Review Date: September 17th, 2020

If nothing else, the film's title is accurate -- this is indeed a tale of Lost Girls and Love Hotels. As much an exploration of the two faces of Japan as it is a chronicle of the sordid tragedy of one woman, the film suffers from an overly-familiar narrative -- that of a seemingly respectable professional woman whose desperate search for meaning leads her to alcohol and risky sex. Her inability to find what she needs creates an ever-tightening spiral where her experimentation becomes dangerous and self-destructive. Other films have told similar stories with greater power. Director William Olsson appears unwilling to fully commit to the darkness that a movie of this sort would need to embrace to be both ephemerally disturbing (which it is) and memorable (which it isn't).

Alexandra Daddario, trying regain the status as a serious actress that she has lost as a result of bad choices and worse performances since she stunned in HBO's True Detective, plays Margaret, a teacher of English accents to classes of would-be flight attendants at a Tokyo academy. At night, she hangs out with her friends Ines (Carice van Houten) and Liam (Andrew Rothney) at a bar, where she solicits sex with anyone willing to pay for a room at a love hotel. Her late nights get later and she is soon arriving at her job in a disheveled condition that doesn't go unnoticed. One night, however, she connects with the handsome and dangerous Kazu (Takehiro Hira), a yakuza who wields power and influence in the city's underworld. He is as smitten with her as she is with him but anything permanent between them seems hopeless.

The film's success hinges on Daddario's performance. Margaret isn't just the central character; she's the heart and soul of the film. And, although there are times when Daddario is fine, there are other instances when she comes across as being out of her depth.
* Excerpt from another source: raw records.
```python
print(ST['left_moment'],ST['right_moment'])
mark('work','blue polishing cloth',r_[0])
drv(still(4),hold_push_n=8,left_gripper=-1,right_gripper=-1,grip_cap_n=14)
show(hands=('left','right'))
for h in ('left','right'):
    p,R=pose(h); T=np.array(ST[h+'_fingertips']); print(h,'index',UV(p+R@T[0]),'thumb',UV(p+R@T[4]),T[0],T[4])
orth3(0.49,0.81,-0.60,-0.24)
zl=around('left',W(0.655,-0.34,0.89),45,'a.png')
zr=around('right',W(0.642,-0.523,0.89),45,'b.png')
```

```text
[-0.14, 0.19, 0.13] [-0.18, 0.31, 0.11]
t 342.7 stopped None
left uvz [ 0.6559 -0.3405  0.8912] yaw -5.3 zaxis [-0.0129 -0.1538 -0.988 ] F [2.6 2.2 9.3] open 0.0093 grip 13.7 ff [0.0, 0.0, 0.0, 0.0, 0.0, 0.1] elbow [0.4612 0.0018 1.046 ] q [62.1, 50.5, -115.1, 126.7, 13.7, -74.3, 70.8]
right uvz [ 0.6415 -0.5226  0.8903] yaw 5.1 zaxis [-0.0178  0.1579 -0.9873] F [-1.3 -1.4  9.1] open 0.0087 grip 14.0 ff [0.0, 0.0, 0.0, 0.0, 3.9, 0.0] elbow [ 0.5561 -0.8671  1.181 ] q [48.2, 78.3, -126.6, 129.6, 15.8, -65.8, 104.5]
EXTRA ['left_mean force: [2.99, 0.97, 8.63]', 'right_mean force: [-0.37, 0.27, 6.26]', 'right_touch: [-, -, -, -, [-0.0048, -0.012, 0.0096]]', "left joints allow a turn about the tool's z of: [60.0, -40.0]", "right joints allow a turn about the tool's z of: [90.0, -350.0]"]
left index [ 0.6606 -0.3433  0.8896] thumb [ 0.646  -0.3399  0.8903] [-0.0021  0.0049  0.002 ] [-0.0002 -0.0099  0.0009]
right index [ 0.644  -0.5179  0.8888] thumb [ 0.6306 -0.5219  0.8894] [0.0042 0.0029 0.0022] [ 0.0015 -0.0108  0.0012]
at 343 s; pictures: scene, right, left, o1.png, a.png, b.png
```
Her co-stars Takehiro Hira and Carice van Houten resonate more consistently despite having considerably less screen time. Daddario's strongest scenes are those in which she has no dialogue. She's excellent at conveying hollowness and anguish with her features and body language.

On those occasions when Lost Girls and Love Hotels ventures into the darkness, it is effective. Olsson's canvas hints at an outwardly bright and glitzy world where a lost soul can vanish without a trace. But he and screenwriter Catherine Hanrahan (adapting her novel) stumble in fleshing out Margaret as more than only a lost soul and her romance with Kazu is never credible, feeling more like something out of Fifty Shades of Grey than an organic result of the characters as they are presented. Margaret comes across as far too needy and Kazu, despite his position in Japan's organized crime hierarchy, is a proverbial White Knight, always there to save Margaret when she needs him. And, just as the film is about to go into the deep, dark place where it needs to go, the filmmakers invoke a deus ex machina and let in too much sunlight.
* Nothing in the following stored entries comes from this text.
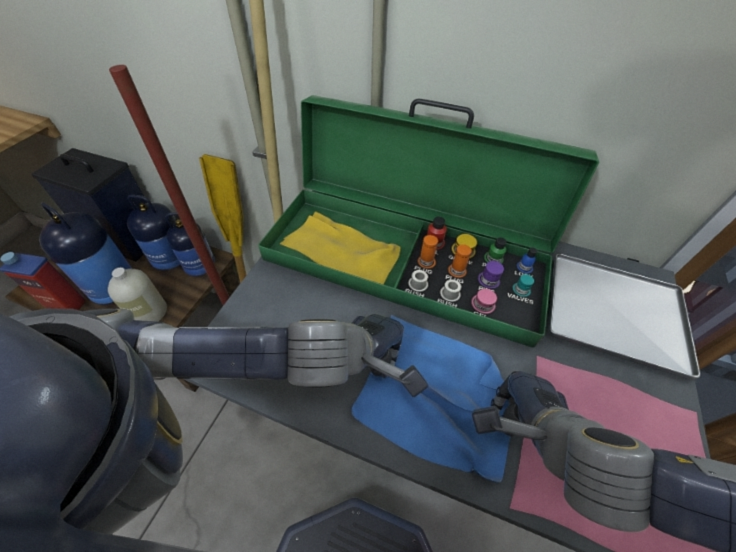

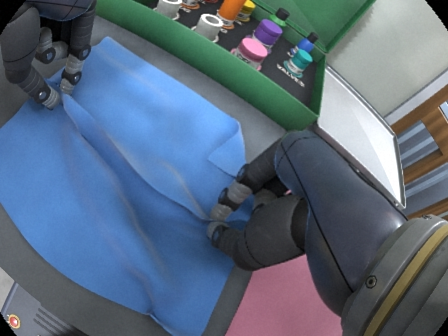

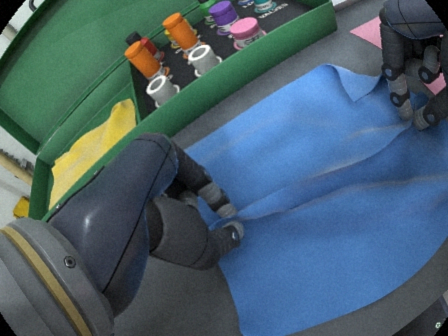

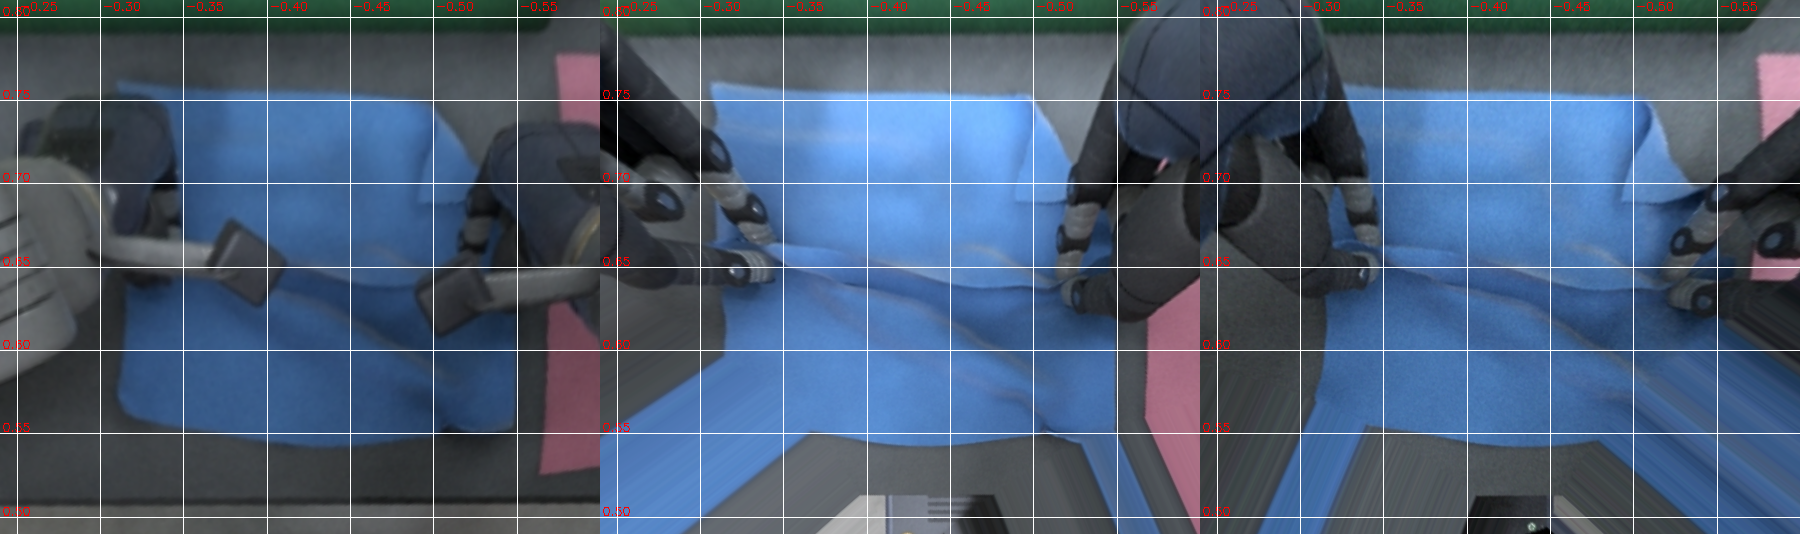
To her credit, Daddario doesn't shy away from the scenes of sexual submission that require her character to be naked and in sometimes-demeaning positions (such as lying on her stomach with her hands and feet tied while a predatory man stands above her calmly saying that he could kill her). Even though Margaret isn't a fully fleshed-out character, the movie tries hard to avoid being exploitative, opting for a serious tone instead of something gratuitously erotic. Unfortunately, there are times when the prurient and titillating aspects of Lost Girls and Love Hotels are more compelling than the profound ones.